Deceptive Planning Exploiting Inattention Blindness
Mustafa O. Karabag, Jesse Milzman, Ufuk Topcu
TL;DR
This work studies deception in rational inattention within two-player zero-sum stochastic games where one player faces perception constraints modeled as online sensor selection. It introduces a value-weighted entropy objective that prioritizes sensors by the potential value impact, and shows that a greedy sensor-selection algorithm, paired with a Q_MDP-based action rule, yields a bound on value loss relative to perfect information when the opponent adheres to an assumed policy.
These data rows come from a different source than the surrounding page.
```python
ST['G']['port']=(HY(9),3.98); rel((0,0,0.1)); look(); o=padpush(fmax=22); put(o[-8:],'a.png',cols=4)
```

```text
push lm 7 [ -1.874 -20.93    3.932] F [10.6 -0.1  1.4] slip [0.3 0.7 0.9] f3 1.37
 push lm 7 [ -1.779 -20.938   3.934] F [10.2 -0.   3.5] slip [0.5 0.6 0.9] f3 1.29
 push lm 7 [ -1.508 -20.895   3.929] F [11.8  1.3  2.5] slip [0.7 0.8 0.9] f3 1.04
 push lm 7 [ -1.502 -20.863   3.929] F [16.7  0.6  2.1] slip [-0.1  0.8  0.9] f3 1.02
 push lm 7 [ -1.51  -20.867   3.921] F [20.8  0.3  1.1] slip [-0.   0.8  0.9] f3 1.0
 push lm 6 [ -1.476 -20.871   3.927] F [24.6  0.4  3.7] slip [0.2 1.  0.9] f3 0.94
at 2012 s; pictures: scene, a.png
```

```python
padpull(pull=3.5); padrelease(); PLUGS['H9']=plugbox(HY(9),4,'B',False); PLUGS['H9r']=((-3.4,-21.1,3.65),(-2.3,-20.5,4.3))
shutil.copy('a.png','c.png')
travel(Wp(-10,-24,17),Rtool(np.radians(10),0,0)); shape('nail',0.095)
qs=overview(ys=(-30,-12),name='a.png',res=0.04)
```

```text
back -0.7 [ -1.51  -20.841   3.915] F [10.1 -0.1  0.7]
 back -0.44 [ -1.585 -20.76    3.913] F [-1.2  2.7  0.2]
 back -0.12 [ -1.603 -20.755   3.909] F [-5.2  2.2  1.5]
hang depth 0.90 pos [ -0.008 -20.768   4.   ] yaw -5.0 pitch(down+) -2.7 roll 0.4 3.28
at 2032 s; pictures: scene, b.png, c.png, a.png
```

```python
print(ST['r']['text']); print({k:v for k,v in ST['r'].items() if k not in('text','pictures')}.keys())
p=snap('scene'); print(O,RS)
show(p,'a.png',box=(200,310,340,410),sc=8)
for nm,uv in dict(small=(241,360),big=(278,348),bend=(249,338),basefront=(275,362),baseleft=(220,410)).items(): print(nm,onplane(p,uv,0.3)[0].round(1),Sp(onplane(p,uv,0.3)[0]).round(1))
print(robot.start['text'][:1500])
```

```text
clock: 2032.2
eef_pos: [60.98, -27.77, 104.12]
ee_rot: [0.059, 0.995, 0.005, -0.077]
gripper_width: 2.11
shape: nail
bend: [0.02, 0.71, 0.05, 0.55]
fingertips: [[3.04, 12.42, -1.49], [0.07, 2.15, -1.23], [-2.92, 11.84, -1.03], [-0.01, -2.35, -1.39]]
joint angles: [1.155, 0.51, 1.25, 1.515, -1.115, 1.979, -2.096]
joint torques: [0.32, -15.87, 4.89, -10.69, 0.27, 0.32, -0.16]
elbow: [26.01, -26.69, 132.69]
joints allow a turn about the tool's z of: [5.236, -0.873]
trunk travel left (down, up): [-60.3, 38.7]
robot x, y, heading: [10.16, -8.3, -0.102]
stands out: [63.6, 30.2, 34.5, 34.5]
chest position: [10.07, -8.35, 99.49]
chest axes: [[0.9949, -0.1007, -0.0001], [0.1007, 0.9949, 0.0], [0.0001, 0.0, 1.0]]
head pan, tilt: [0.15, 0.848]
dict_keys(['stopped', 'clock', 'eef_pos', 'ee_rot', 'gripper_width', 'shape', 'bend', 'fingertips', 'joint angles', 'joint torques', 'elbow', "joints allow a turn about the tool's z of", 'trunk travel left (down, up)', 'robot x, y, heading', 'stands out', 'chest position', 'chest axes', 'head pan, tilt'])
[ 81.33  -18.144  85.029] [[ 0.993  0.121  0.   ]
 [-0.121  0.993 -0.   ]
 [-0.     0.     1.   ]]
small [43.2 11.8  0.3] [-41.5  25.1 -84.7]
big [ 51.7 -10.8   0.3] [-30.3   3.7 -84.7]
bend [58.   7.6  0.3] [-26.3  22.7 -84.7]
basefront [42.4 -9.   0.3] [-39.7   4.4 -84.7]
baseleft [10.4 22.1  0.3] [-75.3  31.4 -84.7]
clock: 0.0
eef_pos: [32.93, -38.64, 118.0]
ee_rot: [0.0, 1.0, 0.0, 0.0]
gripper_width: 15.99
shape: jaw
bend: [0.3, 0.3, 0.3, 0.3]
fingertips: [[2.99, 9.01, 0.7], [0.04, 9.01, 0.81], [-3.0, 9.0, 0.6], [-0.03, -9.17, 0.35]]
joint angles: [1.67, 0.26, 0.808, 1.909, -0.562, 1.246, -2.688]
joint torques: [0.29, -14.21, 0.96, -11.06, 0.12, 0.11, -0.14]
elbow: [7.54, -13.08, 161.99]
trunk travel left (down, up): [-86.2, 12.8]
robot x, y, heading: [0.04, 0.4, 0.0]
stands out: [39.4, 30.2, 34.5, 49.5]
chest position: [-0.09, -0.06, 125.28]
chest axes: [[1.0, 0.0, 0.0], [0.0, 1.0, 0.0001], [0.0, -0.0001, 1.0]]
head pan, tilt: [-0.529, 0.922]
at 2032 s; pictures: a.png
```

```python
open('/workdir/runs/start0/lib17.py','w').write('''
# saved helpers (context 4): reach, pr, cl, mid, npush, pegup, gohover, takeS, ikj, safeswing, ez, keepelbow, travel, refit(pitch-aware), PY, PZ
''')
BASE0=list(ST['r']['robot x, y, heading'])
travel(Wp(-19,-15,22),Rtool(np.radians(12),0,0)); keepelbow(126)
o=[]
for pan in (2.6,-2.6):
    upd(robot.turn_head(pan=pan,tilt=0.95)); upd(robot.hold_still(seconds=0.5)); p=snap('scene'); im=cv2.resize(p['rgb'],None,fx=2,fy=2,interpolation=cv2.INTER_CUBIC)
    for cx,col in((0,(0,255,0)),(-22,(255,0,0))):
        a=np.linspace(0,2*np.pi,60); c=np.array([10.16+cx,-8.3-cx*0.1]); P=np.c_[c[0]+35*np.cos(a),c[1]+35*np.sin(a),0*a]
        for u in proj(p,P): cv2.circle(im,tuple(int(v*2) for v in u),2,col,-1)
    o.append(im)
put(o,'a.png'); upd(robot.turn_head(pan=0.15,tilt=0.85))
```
The paper then demonstrates that an adversary can exploit inattention blindness by adopting a myopic deviation that improves its payoff beyond the security value, and provides numerical experiments in grid defense and random games to illustrate the mechanism. These results highlight how persistent misalignment between beliefs and reality can be leveraged through perception decisions, with implications for designing robust perception and deception-aware strategies in stochastic games.
Abstract
We study decision-making with rational inattention in settings where agents have perception constraints. In such settings, inaccurate prior beliefs or models of others may lead to inattention blindness, where an agent is unaware of its incorrect beliefs. We model this phenomenon in two-player zero-sum stochastic games, where Player 1 has perception constraints and Player 2 deceptively deviates from its security policy presumed by Player 1 to gain an advantage. We formulate the perception constraints as an online sensor selection problem, develop a value-weighted objective function for sensor selection capturing rational inattention, and propose the greedy algorithm for selection under this monotone objective function. When Player 2 does not deviate from the presumed policy, this objective function provides an upper bound on the expected value loss compared to the security value where Player 1 has perfect information of the state. We then propose a myopic decision-making algorithm for Player 2 to exploit Player 1's beliefs by deviating from the presumed policy and, thereby, improve upon the security value. Numerical examples illustrate how Player 1 persistently chooses sensors that are consistent with its priors, allowing Player 2 to systematically exploit its inattention.